The Prince and Princess of Wales will likely one day move to bigger digs - much bigger digs - in Windsor.  Photo / AP
The Prince and Princess of Wales will likely one day move to bigger digs – much bigger digs – in Windsor. Photo / AP

And the prince and princess are probably moving to bigger digs – much bigger digs – back in Windsor. Though they only moved into their new four-bedroom home, Adelaide Cottage, in August, it’s widely believed they’ll eventually trade the positively cute house for the 1,000-plus-bedroom chateau that’s now vacant. (OK, sure they will indeed move into the Queen’s private apartments, where she and Prince Philip have settled with a small bevy of trusted staff during the pandemic, but it still contains very large reception rooms and is unlikely to be nitpicking.)

Until William and Kate decide on Upsticks, that too will remain empty.

(They’re reportedly not making a move anytime soon, as their focus is on giving their three young children as normal a childhood as possible. They’re raising them in the world’s oldest inhabited castle, where the armor of Henry VIII sits over the place, perfect to wear, doesn’t exactly scream average now does it?)

For Charles, managing those deckchairs is tricky business, as handing out large estates and some of London’s most prized real estate like candy would hardly go down well during the biggest cost-of-living crisis in a generation. On the other hand, leaving them empty would seem terribly wasteful. King problems, right?

Daniela Elser says think of the Sussexes, who now have the rarest thing for members of the royal family: a mortgage.  Photo / AP
Daniela Elser says think of the Sussexes, who now have the rarest thing for members of the royal family: a mortgage. Photo / AP

While the king ponders this hundred-million-dollar conundrum, spare a thought to the Sussexes, who now have the rarest thing a royal family can ever have: a mortgage. In 2020, they bought a $20 million mansion in Montecito and took out a $14.2 million loan, according to Variety. (They, like the Waleses, also pay rent for their house on the Windsor estate.)

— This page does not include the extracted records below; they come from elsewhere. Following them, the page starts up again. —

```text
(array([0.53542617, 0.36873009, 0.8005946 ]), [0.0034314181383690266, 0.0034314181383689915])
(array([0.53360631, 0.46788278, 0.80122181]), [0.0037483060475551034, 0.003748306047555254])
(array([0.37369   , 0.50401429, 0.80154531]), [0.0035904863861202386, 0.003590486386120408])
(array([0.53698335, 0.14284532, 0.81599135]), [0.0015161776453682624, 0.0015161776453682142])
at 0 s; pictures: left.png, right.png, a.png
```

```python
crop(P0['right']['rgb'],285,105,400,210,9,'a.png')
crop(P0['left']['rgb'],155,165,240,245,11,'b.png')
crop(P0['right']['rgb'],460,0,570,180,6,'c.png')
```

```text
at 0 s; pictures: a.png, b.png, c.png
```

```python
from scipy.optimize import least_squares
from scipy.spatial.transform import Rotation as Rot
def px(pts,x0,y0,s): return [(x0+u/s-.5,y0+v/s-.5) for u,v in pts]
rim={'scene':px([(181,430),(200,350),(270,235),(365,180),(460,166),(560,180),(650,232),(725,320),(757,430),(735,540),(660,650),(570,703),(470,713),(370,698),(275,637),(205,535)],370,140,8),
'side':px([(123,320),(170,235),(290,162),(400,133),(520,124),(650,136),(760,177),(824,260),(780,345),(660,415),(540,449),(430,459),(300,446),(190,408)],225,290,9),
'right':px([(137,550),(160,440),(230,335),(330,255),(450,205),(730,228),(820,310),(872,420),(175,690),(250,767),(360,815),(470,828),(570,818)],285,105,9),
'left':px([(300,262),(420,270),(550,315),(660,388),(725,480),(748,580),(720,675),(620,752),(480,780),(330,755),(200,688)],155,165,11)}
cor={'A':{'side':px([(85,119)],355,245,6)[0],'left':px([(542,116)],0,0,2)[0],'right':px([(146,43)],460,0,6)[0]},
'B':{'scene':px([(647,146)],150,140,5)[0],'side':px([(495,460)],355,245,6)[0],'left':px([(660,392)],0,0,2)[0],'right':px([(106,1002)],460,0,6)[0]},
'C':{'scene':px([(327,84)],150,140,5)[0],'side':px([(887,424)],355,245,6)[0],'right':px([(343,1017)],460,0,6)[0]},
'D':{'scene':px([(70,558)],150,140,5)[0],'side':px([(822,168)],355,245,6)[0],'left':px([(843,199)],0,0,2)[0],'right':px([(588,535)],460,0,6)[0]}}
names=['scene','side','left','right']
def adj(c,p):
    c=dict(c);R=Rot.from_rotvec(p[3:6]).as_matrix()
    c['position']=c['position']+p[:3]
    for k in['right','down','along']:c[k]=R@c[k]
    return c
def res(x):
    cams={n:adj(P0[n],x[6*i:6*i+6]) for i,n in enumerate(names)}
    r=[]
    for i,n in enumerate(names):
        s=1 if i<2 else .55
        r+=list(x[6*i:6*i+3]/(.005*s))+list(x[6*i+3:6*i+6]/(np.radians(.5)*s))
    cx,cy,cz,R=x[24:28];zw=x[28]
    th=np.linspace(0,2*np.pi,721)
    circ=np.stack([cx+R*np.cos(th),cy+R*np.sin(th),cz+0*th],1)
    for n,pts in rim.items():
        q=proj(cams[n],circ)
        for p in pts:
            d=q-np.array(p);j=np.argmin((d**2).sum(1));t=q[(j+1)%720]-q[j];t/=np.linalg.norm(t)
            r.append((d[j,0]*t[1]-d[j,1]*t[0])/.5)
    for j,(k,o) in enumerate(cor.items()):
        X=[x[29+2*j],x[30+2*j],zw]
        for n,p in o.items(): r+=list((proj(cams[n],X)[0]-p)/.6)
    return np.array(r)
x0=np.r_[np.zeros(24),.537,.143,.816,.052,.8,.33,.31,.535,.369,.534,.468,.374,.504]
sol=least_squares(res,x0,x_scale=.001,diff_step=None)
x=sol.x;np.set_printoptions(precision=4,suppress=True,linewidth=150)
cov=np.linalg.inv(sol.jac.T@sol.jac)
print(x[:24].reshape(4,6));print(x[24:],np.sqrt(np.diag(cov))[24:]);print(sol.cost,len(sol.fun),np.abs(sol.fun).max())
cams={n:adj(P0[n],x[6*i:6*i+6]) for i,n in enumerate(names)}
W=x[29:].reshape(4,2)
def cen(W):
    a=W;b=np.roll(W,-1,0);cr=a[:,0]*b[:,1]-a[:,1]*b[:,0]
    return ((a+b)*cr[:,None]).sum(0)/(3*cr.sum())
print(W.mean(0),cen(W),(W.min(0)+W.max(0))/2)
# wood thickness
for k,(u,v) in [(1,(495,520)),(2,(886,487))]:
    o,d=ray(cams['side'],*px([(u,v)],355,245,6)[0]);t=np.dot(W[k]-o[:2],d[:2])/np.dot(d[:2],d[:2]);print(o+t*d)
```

If they had stayed with Team Royal they would currently be in line for an unexpected real estate win and possibly acquiring not only Clarence House but probably a much larger country estate as well. (Frogmore Cottage? I don’t know her.)

On the other hand, Harry and Meghan can boast of one thing none of his relatives can: they can never be kicked out by his father on a whim. That might be priceless.

• Daniela Elser is a writer and royal expert with over 15 years’ experience working with a range of leading Australian media outlets.